The deliverable on this project, a tendon repair and attachment device suitable for hand surgery, would provide a platform for a suite of future products adapted to tendon types. The device would have scope for worldwide usage and business planning would incorporate the opportuntiy to provide this device on a global scale, particularly in the EU and US markets.
This device would benefit these end users by reducing 1) the proportion of patients with poor outcomes, 2) the current burden of re-operation; and 3) the high level of patient management and follow-up required post-surgery. The current 3-month period of very limited mobilisation post-surgery has changed little over many years and compares very poorly with innovations in other areas of surgery, for example hip replacement patients can now weight bear within 12 hours of surgery and heart transplant patients can mobilise a week post operation. The opportunity to use multiple devices according to the size of tendon injured also provides the surgeons with flexibility and the device can be used in both Trauma and elective surgery.

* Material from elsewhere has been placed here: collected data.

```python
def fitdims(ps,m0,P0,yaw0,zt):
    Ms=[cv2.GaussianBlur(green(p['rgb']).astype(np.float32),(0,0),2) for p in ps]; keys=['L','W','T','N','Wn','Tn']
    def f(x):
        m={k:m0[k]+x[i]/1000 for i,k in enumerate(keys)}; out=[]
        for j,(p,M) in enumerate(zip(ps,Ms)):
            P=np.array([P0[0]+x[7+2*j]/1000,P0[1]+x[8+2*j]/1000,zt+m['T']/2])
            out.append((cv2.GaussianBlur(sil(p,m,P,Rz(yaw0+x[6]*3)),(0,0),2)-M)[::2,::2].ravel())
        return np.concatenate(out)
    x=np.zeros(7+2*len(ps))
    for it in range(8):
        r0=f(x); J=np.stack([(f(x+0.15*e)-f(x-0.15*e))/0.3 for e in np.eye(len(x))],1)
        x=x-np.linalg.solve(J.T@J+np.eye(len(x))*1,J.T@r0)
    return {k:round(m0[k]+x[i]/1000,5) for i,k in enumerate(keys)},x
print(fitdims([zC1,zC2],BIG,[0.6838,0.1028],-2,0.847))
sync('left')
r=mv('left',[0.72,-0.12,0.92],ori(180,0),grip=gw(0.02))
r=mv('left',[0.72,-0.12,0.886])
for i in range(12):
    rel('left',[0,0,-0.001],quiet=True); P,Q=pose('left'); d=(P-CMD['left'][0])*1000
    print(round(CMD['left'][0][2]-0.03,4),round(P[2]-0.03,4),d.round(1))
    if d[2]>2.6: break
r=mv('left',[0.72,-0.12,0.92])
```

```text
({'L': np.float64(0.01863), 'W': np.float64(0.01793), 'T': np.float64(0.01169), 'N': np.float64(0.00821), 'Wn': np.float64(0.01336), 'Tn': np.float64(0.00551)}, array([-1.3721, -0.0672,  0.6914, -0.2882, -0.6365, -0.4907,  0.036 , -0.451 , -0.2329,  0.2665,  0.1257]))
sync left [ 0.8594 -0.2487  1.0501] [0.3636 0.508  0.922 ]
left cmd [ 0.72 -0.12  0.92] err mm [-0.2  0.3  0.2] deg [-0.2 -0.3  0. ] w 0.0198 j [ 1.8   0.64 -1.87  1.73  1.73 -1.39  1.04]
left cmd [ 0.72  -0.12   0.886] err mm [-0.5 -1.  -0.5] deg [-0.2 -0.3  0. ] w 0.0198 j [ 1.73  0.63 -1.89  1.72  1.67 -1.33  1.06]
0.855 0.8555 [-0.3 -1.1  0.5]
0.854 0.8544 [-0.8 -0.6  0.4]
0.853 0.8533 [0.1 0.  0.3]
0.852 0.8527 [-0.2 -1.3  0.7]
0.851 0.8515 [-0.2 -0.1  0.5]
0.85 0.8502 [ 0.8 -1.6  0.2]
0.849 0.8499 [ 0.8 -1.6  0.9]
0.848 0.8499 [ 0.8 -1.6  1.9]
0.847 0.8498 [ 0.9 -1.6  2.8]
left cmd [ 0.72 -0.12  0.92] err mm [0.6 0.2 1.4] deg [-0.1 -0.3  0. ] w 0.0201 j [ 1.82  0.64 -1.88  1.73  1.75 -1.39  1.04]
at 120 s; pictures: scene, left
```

Physiotherapists' rehabilitation programmes are determined by the tensile strength of the repair over the time course of the patient's recovery, so new physiotherapy routines will also be introduced allowing earlier mobilisation.
The patients themselves are the ultimate end users and beneficiary. Their overall rehabilitation time could be shortened by 50% allowing a quicker return to driving, work and mobility. Reduced follow up and re-operation costs will benefit the NHS and other health providers.

Knowledge and Scientific Impact
This project would bring together a highly skilled and experienced team to deliver this project to ensure the aim of gaining the necessary data to proceed to a clinical trial.
The novel approach adopted to tendon repair would highlight a paradigm shift in the way damaged tendons are repaired; whilst sufficient mechanical strength is key to repair, the focus on our approach is to assess the biological response to tendon damage and direct this to promote faster, stronger tissue growth.
Additionally, the route to regulatory compliance for tendon repair has been challenging due to no defined consistent approach in the scaling of a product through animal testing models.
The project's primary objective is to gain the necessary data in order for a full clinical trial to commence following this next phase of funding. To achieve this, we need to standardise manufacturing processes, understand the biological response of the device in situ, and comply with regulations to ensure a full and appropriate data package at project end.